I know that this proof is wrong. Please help me improve the proof. Suggestions and hints are welcomed. Preference is given to direct proof which uses only the elementary properties of a group (proof which help me to improve the proof I had written) but proof by contradictions are also okay. Thanks in advance.

• $x*y\in H\cap K$ is false. What is true is that it's in $H\cup K$. Aug 8, 2017 at 14:05
• How do you get from $y\in H$ to $K\subset H$? Aug 8, 2017 at 14:07
• @Lord sorry I know it is wrong. I started with a $y \in K$ and arrived at a conclusion that $y \in H$. My idea is that suppose $x_1,x_2 \in H$ and $y_1, y_2 \in K$ such that $x_1 \in K$ but $x_2 \notin K$. But this forces both $y_1$ and $y_2 \in H$. Aug 8, 2017 at 14:18
• @Lord I have this rotten proof in my hand. I want to improve this Aug 8, 2017 at 14:21
• The most glaring error in my opinion is saying "...this implication is easy". If you're asking for people to check your work, then actually spell out the details, easy or not, or else don't bother writing it at all. Mar 23, 2020 at 16:15

We will prove that

$(1)\quad K\cup H$ is a subgroup $\implies K\subset H \lor H\subset K$

$(H\not\subset K)\land (K\not\subset H) \iff \left\lbrace\begin{array}l \exists h\in H\backslash K \\\exists k\in K\backslash H \end{array}\right.$

Let $u= k*h\in K\cup H$

$k*h\in K\cup H \implies \left\lbrace \begin{array}l k*h\in K\implies k^{-1}*k*h\in K\implies h\in K \quad\text{contradiction}\\\text{or}\\k*h\in H\implies k*h*h^{-1}\in H\implies k\in H \quad\text{contradiction}\end{array}\right.$

So $K\cup H$ is a subgroup $\implies K\subset H \lor H\subset K$

$(2)\quad K\subset H \lor H\subset K \implies$ $K\cup H$ is a subgroup is obvious

• Any direct proof please Aug 8, 2017 at 14:37
• The first one should be $k^{-1}*k*h = h$. Aug 8, 2017 at 14:37
• proof which help me to improve the proof I had written Aug 8, 2017 at 14:38
• @platty thanks and done
– Stu
Aug 8, 2017 at 14:45

I think any such proof would revolve around the same ideas. But here's how we can phrase it to stay close enough to your original proof.

After

… we have to prove $H\subset K$ or $K\subset H$

we can insert the following: If $H\subset K$, we're done. So let's assume that $H\not\subset K$ (in which case our goal is to show that $K\subset H$). Then instead of

Let $x\in H$

it's better to pick $x\in H\setminus K$. Now we can pick any $y\in K$, as you did. And as in your proof (but I just want to give a name to the new element):

Then $z=x*y\in H\cup K$ for $H\cup K$ is a subgroup $\implies$ $x*y\in H$ or $x*y\in K$.

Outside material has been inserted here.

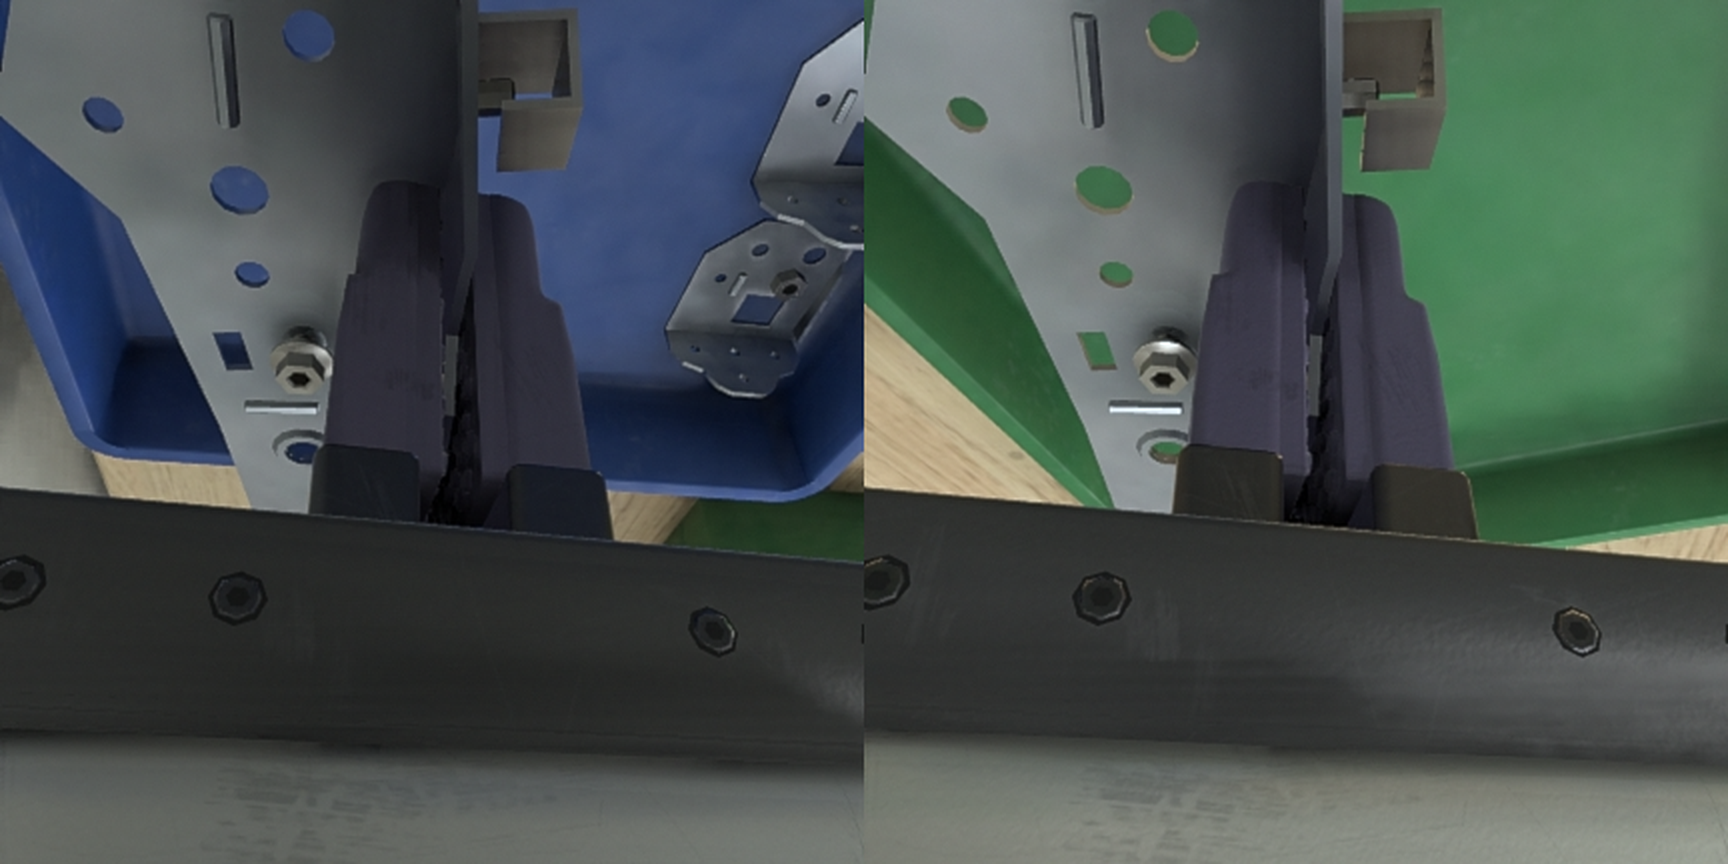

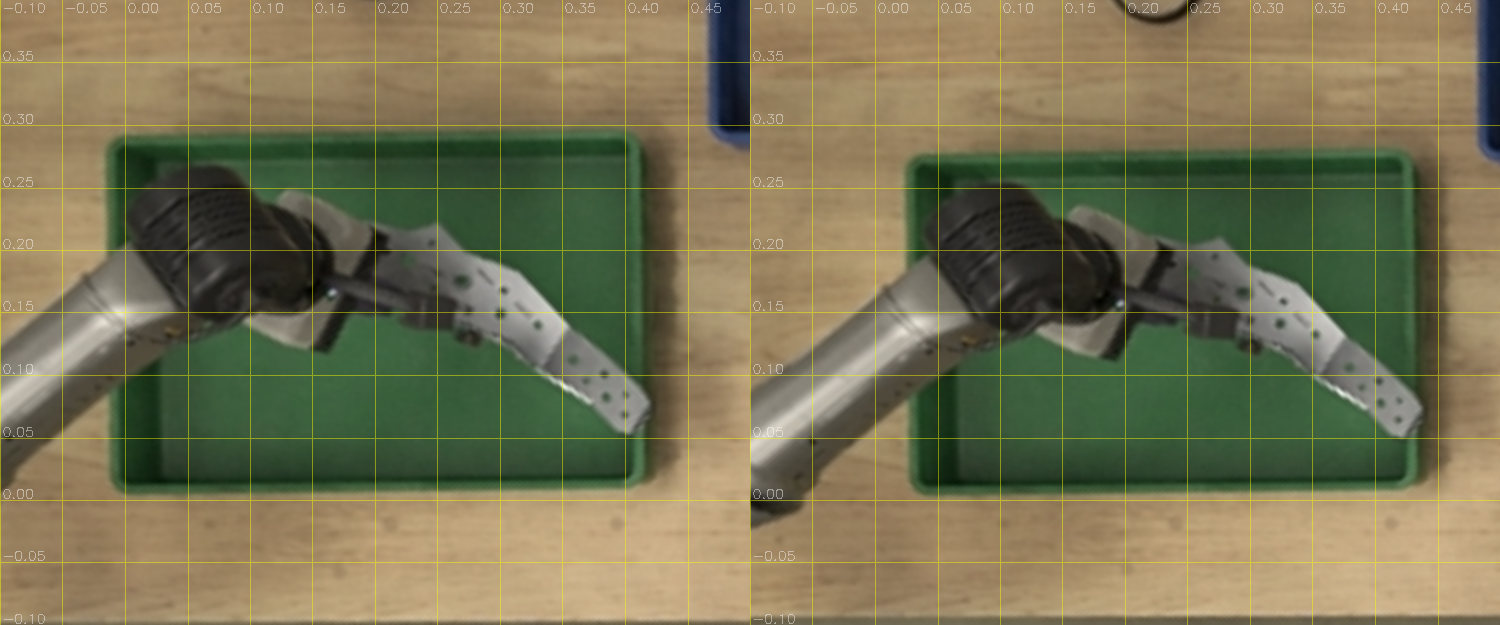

If $z=x*y\in K$, then $x=zy^{-1}\in K$, since both $z\in K$ and $y^{-1}\in K$. But this is impossible because we chose $x\in H\setminus K$. Therefore $z=x*y\in H$. But then $y=x^{-1}z\in H$, since both $x^{-1}\in H$ and $z\in H$.

Thus we've shown that for any element $y\in K$, we have $y\in H$, i.e. $K\subset H$.